Bron: https://www.bertha-dudde.org/nl/proclamation/2222
2222 De mens stelt zelf de grenzen aan de kennis
28 januari 1942: Boek 31
God heeft enkel voor die mens, die daar tevreden mee is, een grens aan de kennis gesteld. Het lijkt wel, dat hij deze grens nooit zou kunnen overschrijden, maar als het hem ernst is om meer te weten te komen, dan hoeven er voor hem geen grenzen te zijn. Maar in hoeverre hij naar toenemende kennis verlangt, staat hem vrij. Dat wil zeggen dat hij zelf de grenzen van de kennis bepaalt door zijn wil.

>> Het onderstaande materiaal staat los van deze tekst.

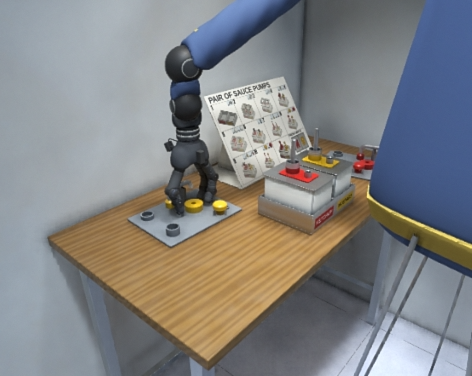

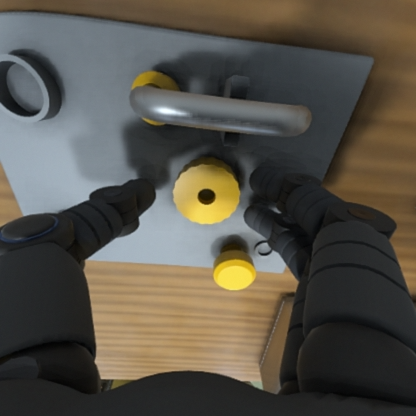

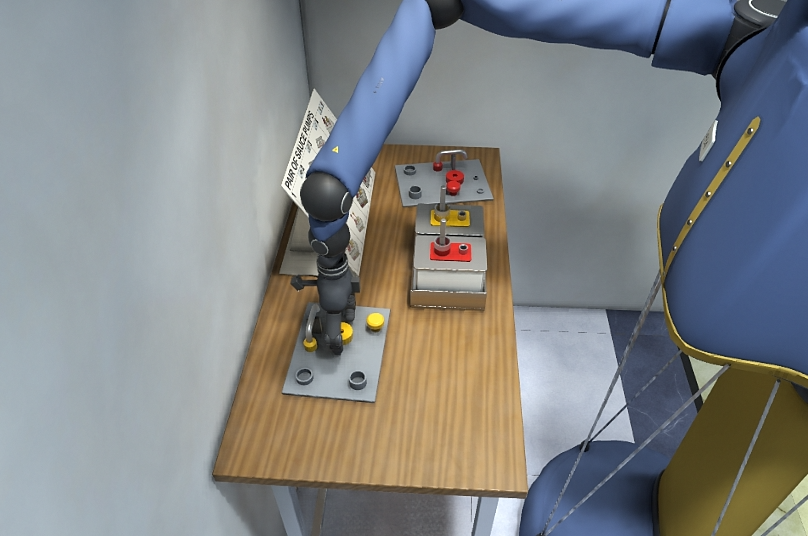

Zodra de mens aan de voorwaarden voldoet, die hem de overdracht van de kennis garandeert, heeft hij zijn vrije wil op de juiste manier gebruikt, want nu wordt hem zonder beperking de diepste wijsheid gegeven. Maar als hij geneigd is om te geloven, dat God Zelf grenzen gesteld heeft, dan neemt hij genoegen met wat de wereld weet en voelt hij ook geen drang in zich om eigenmachtig de grenzen te overschrijden. Hij neemt er genoegen mee en dit is in ieder geval een achteruitgang, want alleen in een voortdurend streven schrijdt de mens voorwaarts.

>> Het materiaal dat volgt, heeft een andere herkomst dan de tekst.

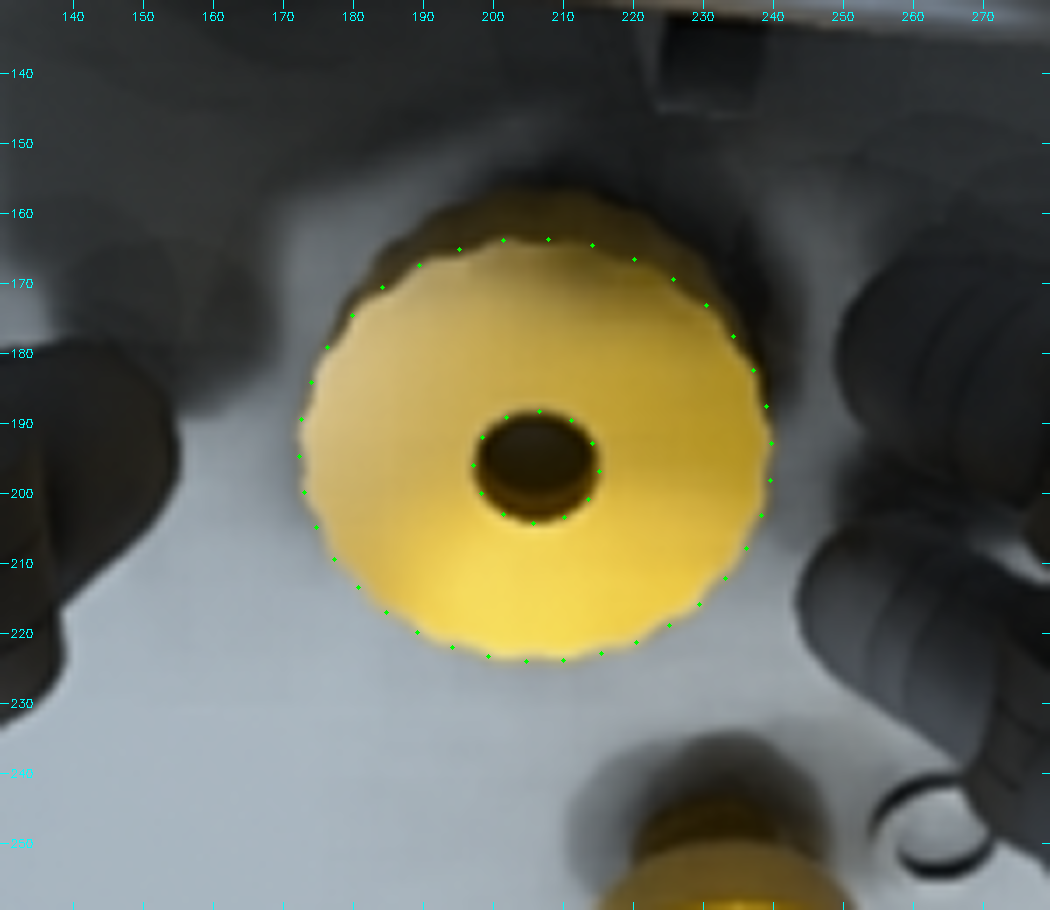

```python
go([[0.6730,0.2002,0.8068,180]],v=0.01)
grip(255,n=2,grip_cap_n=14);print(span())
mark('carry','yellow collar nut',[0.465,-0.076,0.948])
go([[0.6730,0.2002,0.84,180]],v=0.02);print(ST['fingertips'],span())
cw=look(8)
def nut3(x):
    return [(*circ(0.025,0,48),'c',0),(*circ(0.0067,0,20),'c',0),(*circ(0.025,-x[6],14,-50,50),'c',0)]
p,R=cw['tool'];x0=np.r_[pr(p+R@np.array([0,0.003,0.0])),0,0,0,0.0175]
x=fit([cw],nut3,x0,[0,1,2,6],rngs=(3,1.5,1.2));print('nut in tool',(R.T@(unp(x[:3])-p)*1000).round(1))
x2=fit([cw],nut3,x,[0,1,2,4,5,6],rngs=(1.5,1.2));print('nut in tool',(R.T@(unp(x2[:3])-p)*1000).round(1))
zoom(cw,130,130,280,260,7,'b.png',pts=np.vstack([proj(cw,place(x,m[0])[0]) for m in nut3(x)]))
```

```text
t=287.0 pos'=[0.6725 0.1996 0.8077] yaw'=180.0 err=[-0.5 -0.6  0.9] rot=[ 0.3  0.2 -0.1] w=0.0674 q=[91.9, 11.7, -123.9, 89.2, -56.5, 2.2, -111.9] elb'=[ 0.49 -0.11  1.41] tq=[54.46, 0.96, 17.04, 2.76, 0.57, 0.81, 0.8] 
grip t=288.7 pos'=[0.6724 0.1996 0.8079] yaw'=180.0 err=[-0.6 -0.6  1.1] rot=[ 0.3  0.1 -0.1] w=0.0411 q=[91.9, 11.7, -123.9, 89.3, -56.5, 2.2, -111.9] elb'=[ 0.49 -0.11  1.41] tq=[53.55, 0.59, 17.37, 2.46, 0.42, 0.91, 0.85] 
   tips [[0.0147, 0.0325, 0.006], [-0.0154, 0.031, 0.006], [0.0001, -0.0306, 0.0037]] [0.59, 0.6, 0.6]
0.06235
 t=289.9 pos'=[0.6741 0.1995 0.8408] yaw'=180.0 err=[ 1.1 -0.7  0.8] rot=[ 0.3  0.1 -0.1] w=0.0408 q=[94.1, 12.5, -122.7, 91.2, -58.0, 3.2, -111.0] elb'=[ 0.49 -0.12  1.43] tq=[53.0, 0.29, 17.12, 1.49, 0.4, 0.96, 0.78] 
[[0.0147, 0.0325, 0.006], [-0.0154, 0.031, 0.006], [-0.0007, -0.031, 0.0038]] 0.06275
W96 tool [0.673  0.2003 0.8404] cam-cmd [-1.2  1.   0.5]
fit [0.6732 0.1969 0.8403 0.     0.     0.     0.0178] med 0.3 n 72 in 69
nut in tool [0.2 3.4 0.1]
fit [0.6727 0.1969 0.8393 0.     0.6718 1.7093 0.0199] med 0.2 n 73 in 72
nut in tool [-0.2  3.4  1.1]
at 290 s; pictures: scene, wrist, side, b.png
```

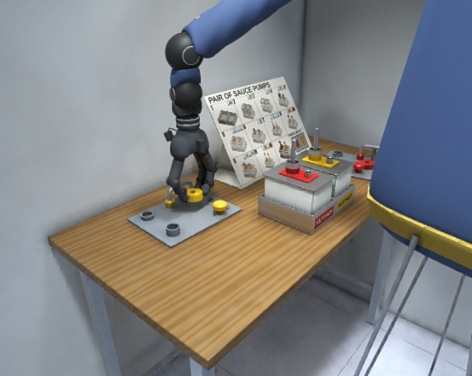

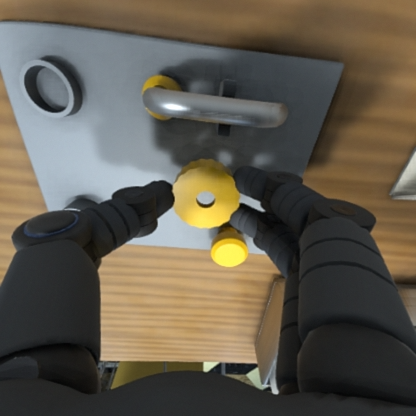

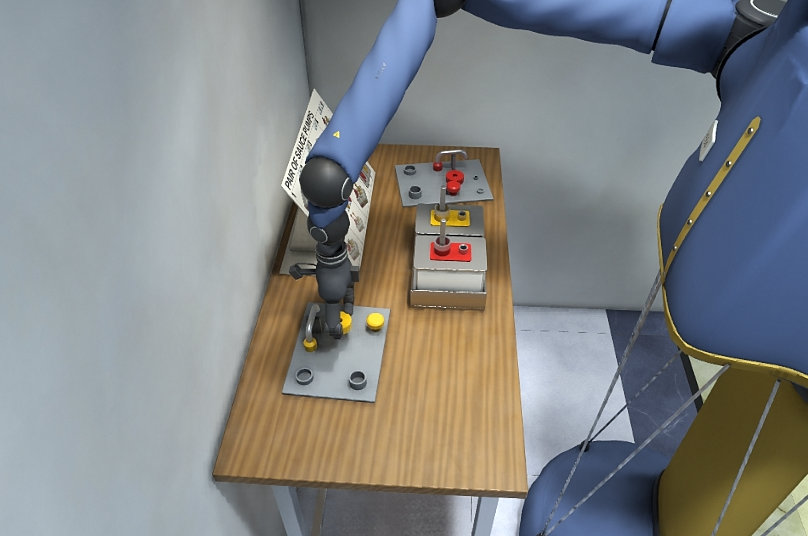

Het moet begrijpelijk voor hem zijn, dat God als de waarheid Zelf, ook Zijn schepselen hierin zou willen leiden en dat Hij daarom altijd bereid is om de waarheid uit te delen, maar dat Hij deze niet geven kan aan iemand, die daar niet naar verlangt. Het is een kostbaar goed, dat de mensen zich toe kunnen eigenen, als ze maar willen. Maar er moet ook naar verlangd worden, zodat het de mensen aangeboden kan worden.
Maar dat het niet alle mensen blindelings toegestuurd wordt, geeft nog geen reden voor de aanname dat God alle mensen de kennis van Zijn besturen en werkzaam zijn onthoudt. Dat Hij Zijn schepselen in onwetendheid wil laten. Onophoudelijk geeft Hij hun via de gedachten opheldering en het ligt alleen aan de wil van de mens of en in hoeverre hij zich wil laten onderrichten door de wezens, die hem opheldering kunnen geven. Maar juist deze wil van de mens is heel gering en zwak.
Omdat de mens eerst aan de voorwaarden moet voldoen om binnengeleid te kunnen worden in het geestelijke rijk, moet eerst zijn wil actief worden om ijverig aan zichzelf te werken. En dit lijkt voor de meeste mensen onuitvoerbaar en zodoende proberen ze het ook niet. En dat zijn de grenzen, die de mens voor zichzelf stelt, omdat hij er niet de wil toe heeft om deze grenzen te overschrijden.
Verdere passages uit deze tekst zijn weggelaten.